Par Jean Monneret
Ecrivain, docteur en histoire, spécialiste de la guerre d’Algérie.
Allocution du 5 Juillet 2022 au Quai Branly.
Réunis ici en ce jour de deuil pour honorer les victimes du massacre du 5 juillet 1962 à Oran et toutes celles du conflit algérien, je me permets de rappeler quelques faits qui illustrent les progrès accomplis, nos progrès.
1°) : Nous avons eu beaucoup de difficultés initialement à faire simplement reconnaître ces drames et nos victimes. Le contexte était très défavorable. La vision anticoloniale la plus sommaire commençait à se généraliser et les victimes de cette guerre dite de « libération » par certains mais qui était pour nous une guerre civile n’étaient tout simplement pas censées exister.
Si elles le sont davantage aujourd’hui c’est parce que nous avons mené pour cela une lutte inflexible et pendant 60 ans.
2°) : L’aide reçue dans ce combat vint pour l’essentiel, et c’est dans l’ordre des choses, des familles des proches de personnes victimes du terrorisme du FLN, des personne enlevées et de personnes toujours portées disparues.
Nous avons également reçu l’aide de personnalités parlementaires et politiques Très parcimonieusement au début, puis plus nettement au fil des ans, localement d’abord puis nationalement ensuite. Nous les remercions toutes, à tout niveau.
Des militaires ont été sensibles à nos épreuves ce qui est également dans l’ordre des choses. On nous permettra de distinguer parmi eux, nos amis, les généraux Maurice Faivre et François Meyer récemment décédés. Tous deux, jadis, s’efforcèrent de sauver leurs compagnons d’armes harkis. Ils ont ainsi à leur échelle, avec leurs moyens, contribué à sauver l’honneur militaire et national. Nous ne les oublierons jamais.
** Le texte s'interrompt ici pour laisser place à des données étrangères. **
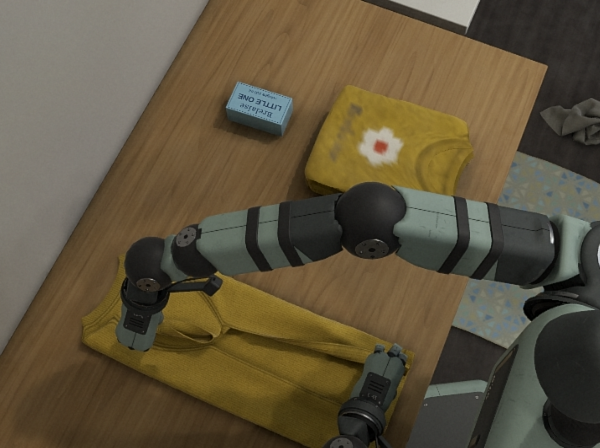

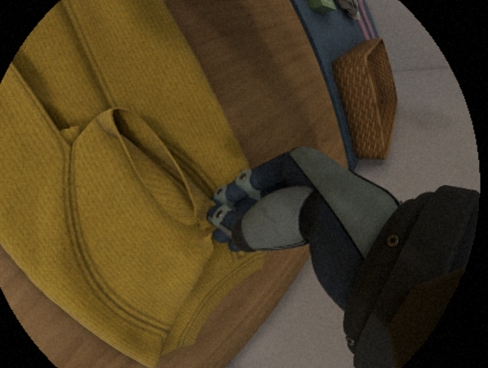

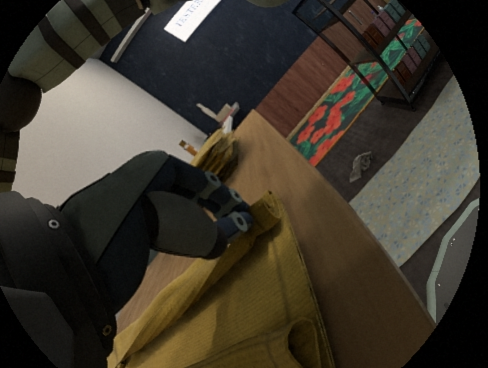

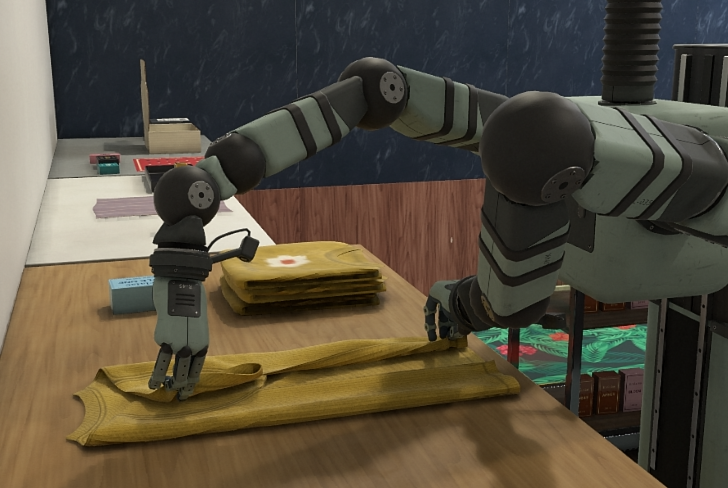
3°) D’entrée, il est apparu que notre combat avait besoin du soutien d’historiens. Là aussi les débuts furent difficiles puis, depuis trois décennies, le cercle de nos amis parmi eux s’est élargi. Ceci fut capital. Certains sont des universitaires prestigieux et ils sont toujours avec nous aujourd’hui, à l’exception hélas, de Daniel Lefeuvre et de Jean-François Mattei dont le souvenir ne nous quitte pas.
4°) Pour finir comment ne pas formuler une crainte : depuis quelques années, l’idéologie dite Woke, décoloniale, (ndlr) largement importée des États-Unis, menace de submerger nos universités et les milieux intellectuels.
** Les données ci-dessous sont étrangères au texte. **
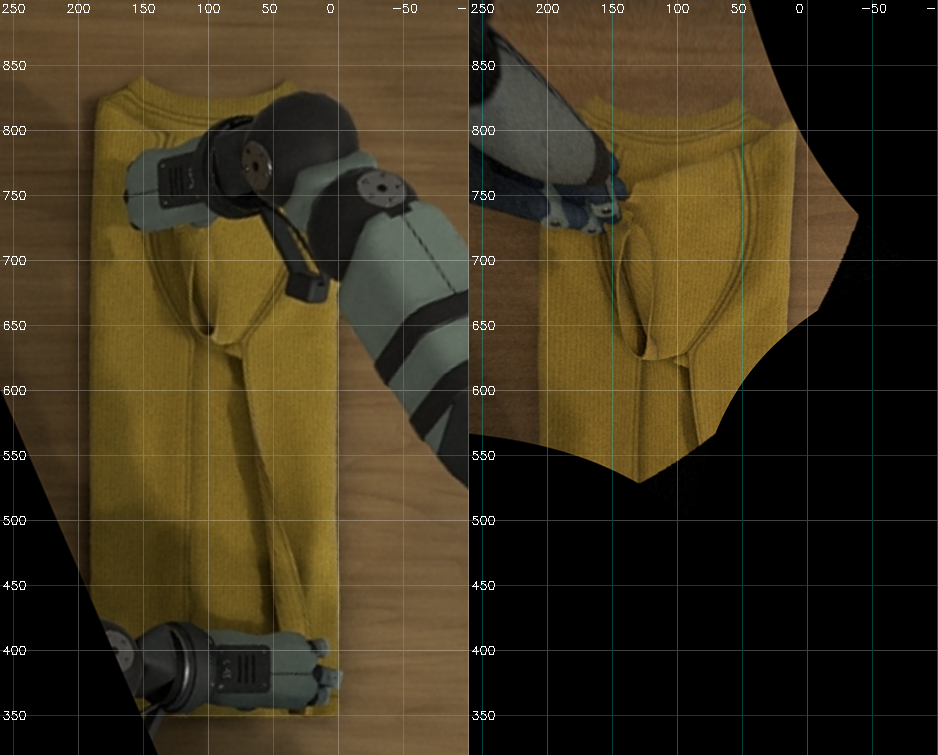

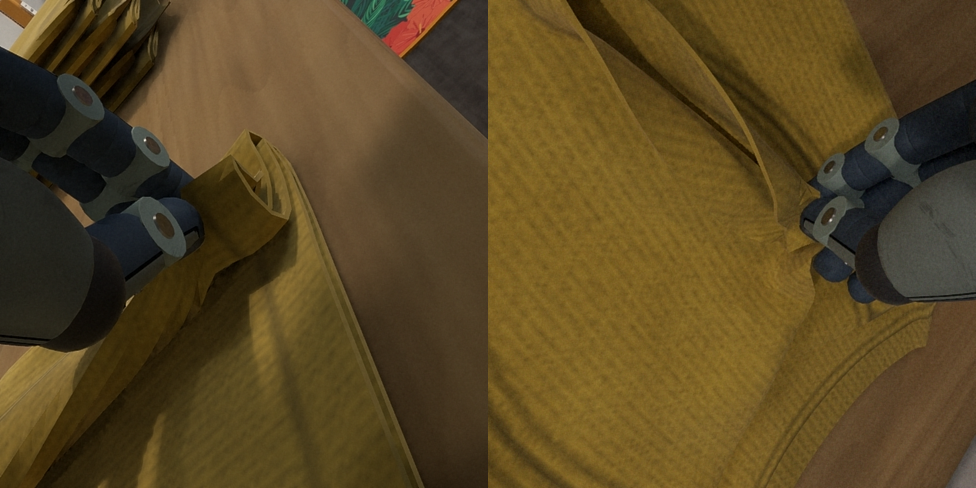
Nous ne pourrions que regretter que la discipline Histoire soit « déconstruite » pour alimenter de douteuses démarches politiciennes.
L’Histoire nous a toujours enseigné que pour étudier une période, il faut comprendre avant de juger. Ceux dont je parle jugent, ils ont déjà jugé, bien avant de comprendre quoique ce soit à la colonisation.
Nous sommes bien placés pour savoir que ces méthodes totalitaires conduisent à une vue hémiplégique des choses, ne tenant compte que d’une catégorie de victimes du conflit algérien, celles causées par l’Armée française dans le camp indépendantiste.
Nous savons bien nous, qu’il y eut des victimes dans tous les camps et dans toutes les communautés.
C’est pourquoi nous continuerons à le dire. Aussi longtemps que la liberté de pensée, depuis si longtemps chérie par le peuple français, existera.